Stalin imposed “Russification” of the Soviet Union, requiring Russian to be the first language all across the country. Ethnic minorities were uprooted, with native Russians displacing him. In essence, not much different than Hitler’s “Master Race”.
“” “” Stalin gambled an won on the bet the Germans would run out of bullets before Stalin ran out of bullet fodder. He won that bet. The Russians lost hard.”” “”
That’s a gross misconception already debunked. High Soviet death toll is mostly due to Nazi brutality towards POWs and civilians.
It is true that the Soviets did care less about casualties especially during important battles but overall since 1943 they were killing more Germans in action than Germans managed to kill them.
Russians lost 100,000 in just taking Berlin.
The Allies could have waltzed in there at a fraction of the cost, but the Russians insisted on taking the city themselves.
You are right. Battle of Berlin was the most important of all. As for Stalin it is very likely that Hitler would not dare to attack if not for the Stalin’s purges of the military.
Also, look at the areas that Stalin allowed Hitler basically to go into unimpeded at the start of Barbarossa, and note it was where the bulk of the Jews of the Soviet Union lived.
Stalin figured that Hitler might be able to help him with his own “Jewish Problem” in the meantime.
I don’t believe Stalin was antisemitic before late 1940s. He made antisemitism a capital crime before the war and it created an epidemy of false hate crimes typical to that you see in US. I don’t believe it was possible to choose where would the Germans go
He pretty much killed all of the Jewish Bolsheviks before the war. His anti-semitism was lifelong and well-documented. He just was more subtle than Hitler about it.

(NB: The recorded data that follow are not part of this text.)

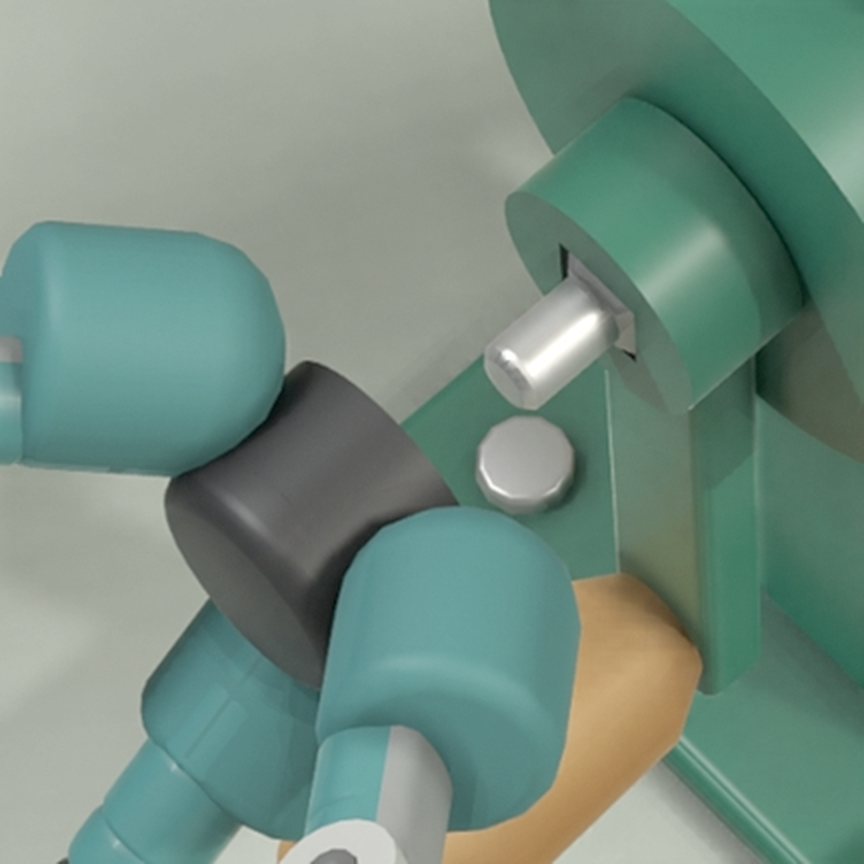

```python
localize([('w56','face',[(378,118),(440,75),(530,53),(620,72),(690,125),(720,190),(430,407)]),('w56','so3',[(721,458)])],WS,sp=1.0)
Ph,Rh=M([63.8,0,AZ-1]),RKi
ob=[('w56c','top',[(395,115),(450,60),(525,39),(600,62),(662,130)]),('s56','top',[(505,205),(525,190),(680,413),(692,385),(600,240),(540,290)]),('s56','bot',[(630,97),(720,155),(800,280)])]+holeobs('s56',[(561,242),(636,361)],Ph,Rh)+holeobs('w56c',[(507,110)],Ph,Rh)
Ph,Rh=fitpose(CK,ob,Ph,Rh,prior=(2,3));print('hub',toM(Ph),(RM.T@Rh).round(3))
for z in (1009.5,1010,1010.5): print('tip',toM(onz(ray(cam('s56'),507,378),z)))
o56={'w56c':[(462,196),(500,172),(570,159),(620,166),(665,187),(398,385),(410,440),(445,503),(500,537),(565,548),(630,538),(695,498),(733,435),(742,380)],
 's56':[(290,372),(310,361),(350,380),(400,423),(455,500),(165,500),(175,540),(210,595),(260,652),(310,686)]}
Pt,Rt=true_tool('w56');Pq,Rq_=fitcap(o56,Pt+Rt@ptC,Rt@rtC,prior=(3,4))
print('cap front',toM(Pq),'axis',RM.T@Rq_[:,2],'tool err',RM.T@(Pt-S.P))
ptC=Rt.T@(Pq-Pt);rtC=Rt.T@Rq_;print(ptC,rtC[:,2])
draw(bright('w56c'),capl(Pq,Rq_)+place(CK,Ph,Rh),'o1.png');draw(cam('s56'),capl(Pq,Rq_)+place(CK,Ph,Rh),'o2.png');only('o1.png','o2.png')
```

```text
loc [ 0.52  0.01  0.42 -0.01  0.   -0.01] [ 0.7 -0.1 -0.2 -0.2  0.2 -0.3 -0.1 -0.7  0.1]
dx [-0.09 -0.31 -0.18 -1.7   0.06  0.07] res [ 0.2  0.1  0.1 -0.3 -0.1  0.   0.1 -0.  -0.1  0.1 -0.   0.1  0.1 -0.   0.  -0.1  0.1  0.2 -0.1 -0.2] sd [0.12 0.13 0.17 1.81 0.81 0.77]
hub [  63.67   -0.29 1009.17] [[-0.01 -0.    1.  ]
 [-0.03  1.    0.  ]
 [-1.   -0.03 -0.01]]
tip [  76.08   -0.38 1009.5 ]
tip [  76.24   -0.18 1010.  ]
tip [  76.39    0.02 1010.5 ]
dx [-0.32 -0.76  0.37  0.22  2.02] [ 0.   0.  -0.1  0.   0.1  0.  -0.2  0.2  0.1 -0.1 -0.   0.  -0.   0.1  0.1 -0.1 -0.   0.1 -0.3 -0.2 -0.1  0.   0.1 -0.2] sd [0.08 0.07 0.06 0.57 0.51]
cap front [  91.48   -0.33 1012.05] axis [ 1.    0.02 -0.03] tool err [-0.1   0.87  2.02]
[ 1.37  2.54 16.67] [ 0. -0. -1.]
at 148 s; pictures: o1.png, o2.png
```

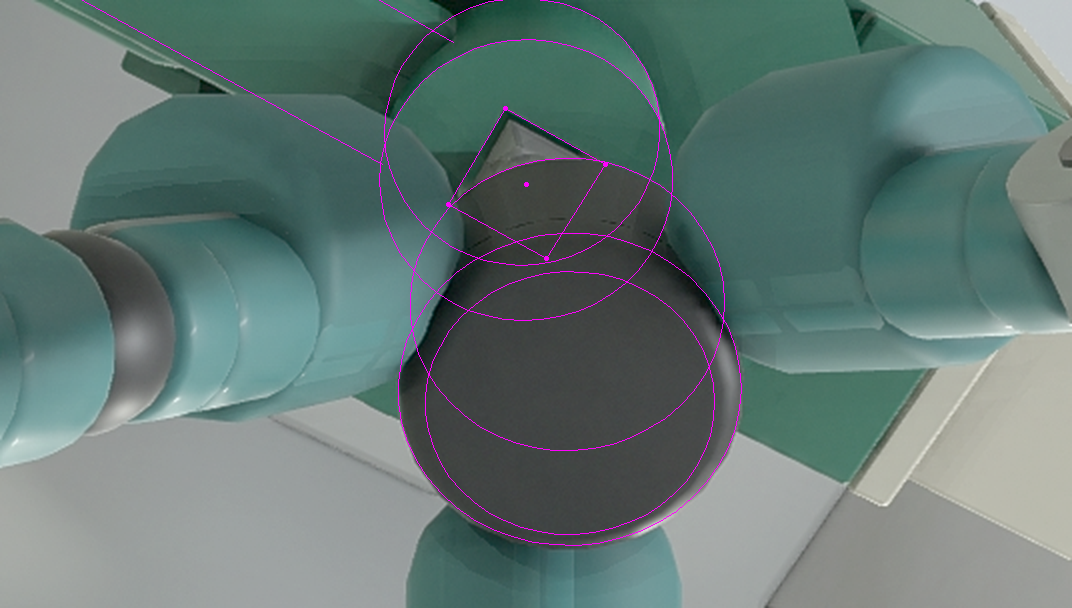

I think he killed them because they were Bolsheviks and rivals and Jewishness was a little factor if any. Soviet administration was still heavily Jewish until 1970s when Brezhnev allowed emigration.
If I were FDR, I would have never given Stalin his second front.
He didn’t really need it. The second front was to insure that Stalin would not go as far as Portugal.
Considering the fact that he had a large portion of the officer ranks purged he was lucky he didnt wind up speaking German.